Organizations have come a long way from the time when “data mapping” was a dirty word in E-discovery. However, as data becomes more dispersed and voluminous across organizations, having a centralized resource for quickly identifying where certain electronically stored information (ESI) resides is extremely valuable.  Integrating data from multiple sources, as in a business intelligence or analytics system, requires robust data mapping from all sources.

Data mapping: the process of creating data element connections between source and target data models. Data mapping is used as the first step for a variety of data movement tasks including:

  • Data transformation or data mediation between a data source and a destination
  • Consolidation of multiple databases into a single database and identifying redundant columns of data for consolidation or elimination
  • Mappings that document the origins of data, the processing paths through which data flows, and the descriptions of the transformations applied to the data along those different paths.
  • Specifying business transformation/conversion rules to be applied to source data
  • Identification of data relationships as part of data lineage analysis

Data mapping bridges the differences between two systems, or data models, so that when data is moved from a source, it is accurate and usable at the target destination.  The contents of a data map are considered a source of business and technical metadata.

Data mapping is the first step in a range of data integration tasks, including data transformation between the source and destination. A data mapping tool connects the distinct applications and governs the way the data from source application will look like when it is mapped to the destination application. It also supports the application of multiple data manipulation functions that are applied to data when it is transformed from source to destination. Along with data, a data mapper should manage the metadata associated with the data (e.g., multiple structured and unstructured files and formats to map the corresponding fields), creating the output in the desired schemas. Thus, the application should support complex data integration tasks.

Data transformations are among the most common problems facing systems integrators as source data is often in an inconsistent format or structure for target systems needing to use that data. This requires development and integration teams to design and implement code for the mapping operations required to convert the data from one form to another (e.g., from one relational database format to another).

A simple example of data mapping is moving the value from a source ‘address’ field in a customer database to a target ‘client address’ field in a sales department database – and changing the target field length and “cleaning” those addresses at the same time.

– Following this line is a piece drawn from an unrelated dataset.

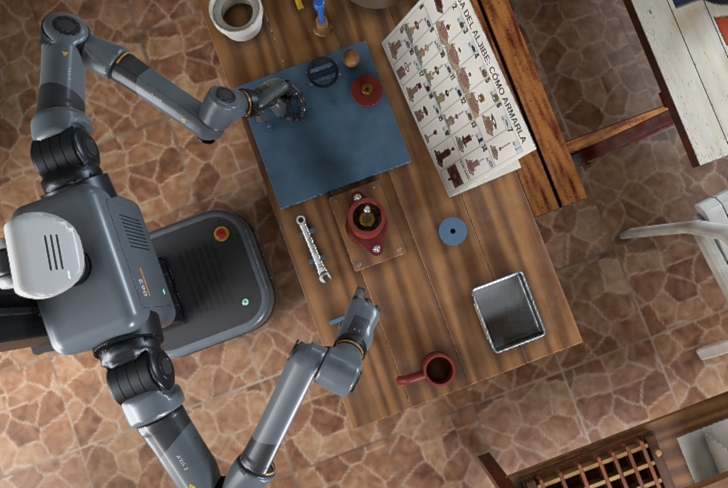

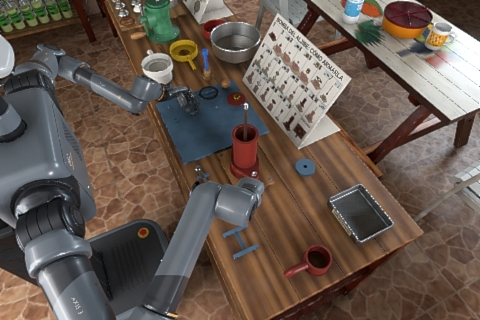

Data mapping is required at many stages of data integration, data migration, and data warehouse life-cycles. Consequently, data integration professionals and data analysts must learn data mapping to move and test data; often using an ETL (extract, transform, and load) process.

When and How Data Maps Are Used

Data mapping is used for many types of data movement projects. However, all of the tasks fall into one of two categories.

Data migration projects – the process of selecting, preparing, extracting, and transforming data and permanently transferring it from one IT storage system to another

Data integration and conversion projects – combining data residing in different sources and providing users with a unified view in a target system.  For data mapping success, an important heuristic is a relationship between the source and the data target – it could be one source to many targets, many sources to one target, or many sources to many targets.

Combined with a well-documented use case describing the need for a map and its intended purpose, heuristics are essential for mapping success. It is imperative that decisions made regarding business rules and map heuristics (chosen approaches) are clearly documented so the evidence is available to describe why each decision was made and by whom. This serves as an audit trail of decisions made during the mapping process.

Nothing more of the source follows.